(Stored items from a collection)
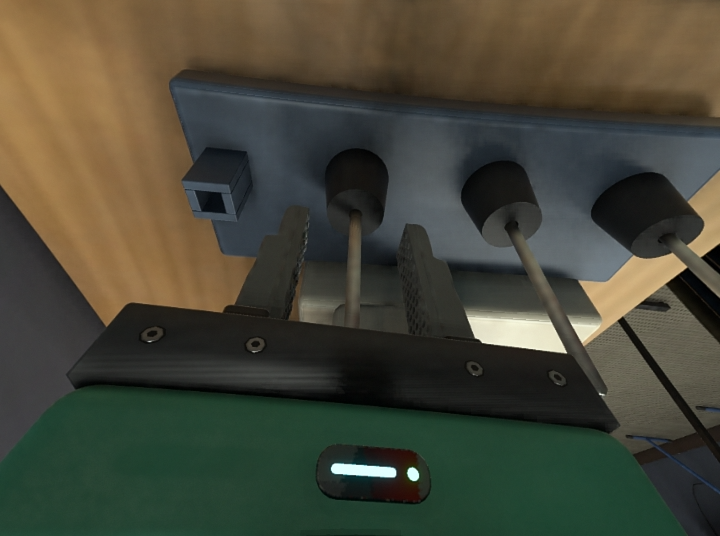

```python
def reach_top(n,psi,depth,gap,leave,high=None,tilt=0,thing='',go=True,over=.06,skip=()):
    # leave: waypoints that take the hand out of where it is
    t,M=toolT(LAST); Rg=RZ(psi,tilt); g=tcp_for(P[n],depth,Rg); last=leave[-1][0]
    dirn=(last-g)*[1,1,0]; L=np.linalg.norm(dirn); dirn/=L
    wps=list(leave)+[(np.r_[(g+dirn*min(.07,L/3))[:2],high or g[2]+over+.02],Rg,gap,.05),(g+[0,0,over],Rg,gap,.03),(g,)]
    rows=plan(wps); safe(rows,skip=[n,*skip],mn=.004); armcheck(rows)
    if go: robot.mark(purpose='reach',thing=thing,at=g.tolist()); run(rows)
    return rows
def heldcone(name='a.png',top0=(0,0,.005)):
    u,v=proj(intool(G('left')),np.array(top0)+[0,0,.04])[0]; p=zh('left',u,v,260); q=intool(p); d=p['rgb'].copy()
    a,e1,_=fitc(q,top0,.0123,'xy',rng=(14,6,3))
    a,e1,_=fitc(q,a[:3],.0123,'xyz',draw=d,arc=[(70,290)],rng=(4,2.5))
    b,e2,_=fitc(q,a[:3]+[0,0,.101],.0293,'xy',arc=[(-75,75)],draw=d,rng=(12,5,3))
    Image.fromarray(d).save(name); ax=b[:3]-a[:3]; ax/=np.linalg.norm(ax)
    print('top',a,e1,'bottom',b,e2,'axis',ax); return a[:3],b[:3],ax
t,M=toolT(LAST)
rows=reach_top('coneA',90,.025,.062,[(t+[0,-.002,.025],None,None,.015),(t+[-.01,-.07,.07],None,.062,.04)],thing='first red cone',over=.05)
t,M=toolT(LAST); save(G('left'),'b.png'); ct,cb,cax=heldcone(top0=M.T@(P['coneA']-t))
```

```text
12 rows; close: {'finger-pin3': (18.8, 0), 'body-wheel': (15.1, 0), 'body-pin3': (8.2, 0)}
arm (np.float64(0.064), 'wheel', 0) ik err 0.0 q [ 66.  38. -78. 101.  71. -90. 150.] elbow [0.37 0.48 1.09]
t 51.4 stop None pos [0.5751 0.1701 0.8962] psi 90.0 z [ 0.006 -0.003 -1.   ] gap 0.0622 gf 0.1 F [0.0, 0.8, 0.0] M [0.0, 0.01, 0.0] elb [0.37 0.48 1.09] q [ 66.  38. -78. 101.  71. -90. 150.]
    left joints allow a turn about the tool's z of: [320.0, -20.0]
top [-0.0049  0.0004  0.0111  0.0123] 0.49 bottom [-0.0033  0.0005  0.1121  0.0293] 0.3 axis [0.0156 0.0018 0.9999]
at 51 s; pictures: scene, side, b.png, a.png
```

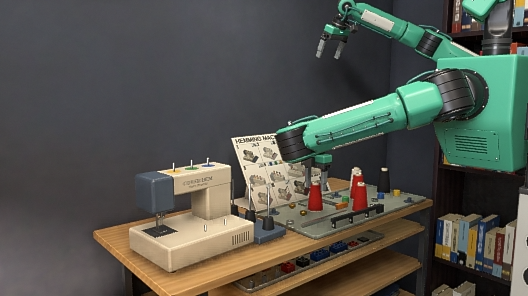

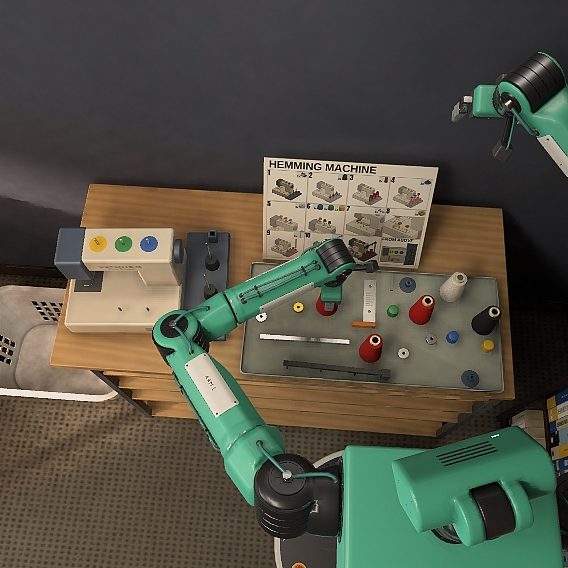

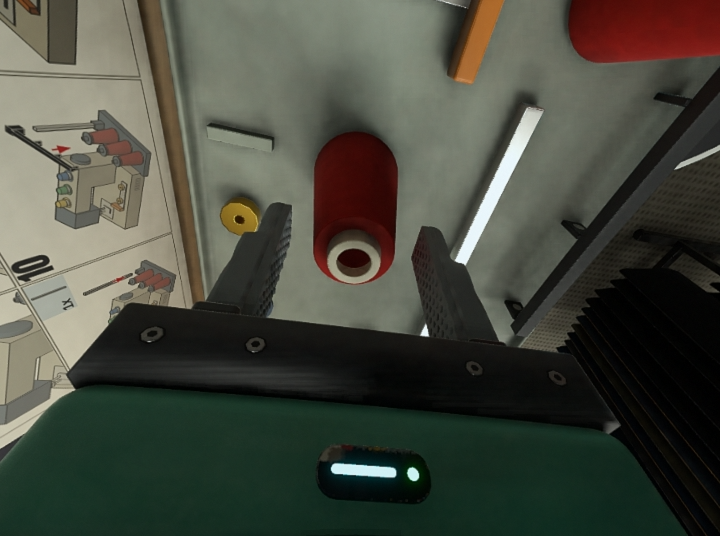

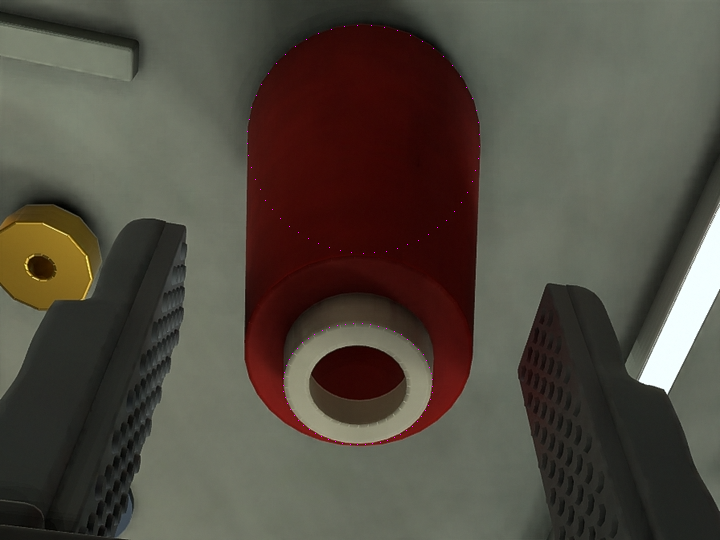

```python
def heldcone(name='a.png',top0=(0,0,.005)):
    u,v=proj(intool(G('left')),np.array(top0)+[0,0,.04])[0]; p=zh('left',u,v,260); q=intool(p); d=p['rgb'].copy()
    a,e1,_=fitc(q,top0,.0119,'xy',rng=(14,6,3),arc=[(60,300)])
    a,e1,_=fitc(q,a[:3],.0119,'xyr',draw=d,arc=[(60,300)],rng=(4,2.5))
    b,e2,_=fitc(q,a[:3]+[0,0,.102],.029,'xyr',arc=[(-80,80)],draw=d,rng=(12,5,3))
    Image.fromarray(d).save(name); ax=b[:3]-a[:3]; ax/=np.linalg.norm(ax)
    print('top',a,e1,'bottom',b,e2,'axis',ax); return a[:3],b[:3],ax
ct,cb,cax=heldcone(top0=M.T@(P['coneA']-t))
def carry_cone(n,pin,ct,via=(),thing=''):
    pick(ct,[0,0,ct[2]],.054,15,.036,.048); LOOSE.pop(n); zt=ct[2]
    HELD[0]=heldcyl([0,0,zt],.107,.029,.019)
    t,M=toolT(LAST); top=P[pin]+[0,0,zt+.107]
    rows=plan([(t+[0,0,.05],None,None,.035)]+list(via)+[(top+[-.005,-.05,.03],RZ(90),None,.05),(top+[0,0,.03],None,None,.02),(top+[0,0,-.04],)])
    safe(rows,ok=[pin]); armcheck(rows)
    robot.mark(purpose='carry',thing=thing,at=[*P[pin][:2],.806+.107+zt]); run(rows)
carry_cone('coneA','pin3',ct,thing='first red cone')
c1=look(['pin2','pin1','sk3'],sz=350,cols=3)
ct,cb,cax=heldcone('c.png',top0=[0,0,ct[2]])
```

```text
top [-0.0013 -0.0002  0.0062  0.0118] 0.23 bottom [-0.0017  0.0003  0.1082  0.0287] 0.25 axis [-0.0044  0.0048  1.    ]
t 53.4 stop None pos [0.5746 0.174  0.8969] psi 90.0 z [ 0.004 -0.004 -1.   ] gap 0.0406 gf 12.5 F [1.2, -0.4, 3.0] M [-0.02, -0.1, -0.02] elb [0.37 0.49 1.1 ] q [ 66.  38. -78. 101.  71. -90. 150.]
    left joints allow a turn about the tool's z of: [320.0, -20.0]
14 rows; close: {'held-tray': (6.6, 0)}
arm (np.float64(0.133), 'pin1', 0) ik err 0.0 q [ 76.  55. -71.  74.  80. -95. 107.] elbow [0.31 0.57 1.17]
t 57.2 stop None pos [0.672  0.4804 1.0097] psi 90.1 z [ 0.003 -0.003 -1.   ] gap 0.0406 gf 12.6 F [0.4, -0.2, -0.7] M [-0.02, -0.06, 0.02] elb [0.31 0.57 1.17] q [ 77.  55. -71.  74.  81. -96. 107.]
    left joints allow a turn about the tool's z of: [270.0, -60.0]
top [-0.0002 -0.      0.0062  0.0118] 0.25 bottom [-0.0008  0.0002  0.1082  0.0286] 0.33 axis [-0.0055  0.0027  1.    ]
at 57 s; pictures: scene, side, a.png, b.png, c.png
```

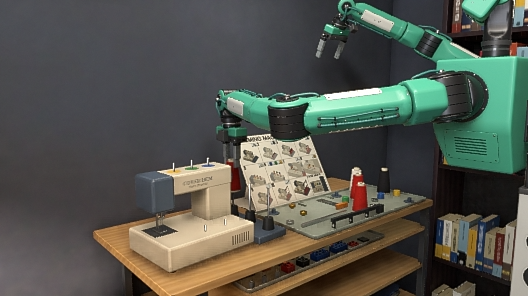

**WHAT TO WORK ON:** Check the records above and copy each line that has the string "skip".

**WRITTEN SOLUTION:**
def reach_top(n,psi,depth,gap,leave,high=None,tilt=0,thing='',go=True,over=.06,skip=()):
    rows=plan(wps); safe(rows,skip=[n,*skip],mn=.004); armcheck(rows)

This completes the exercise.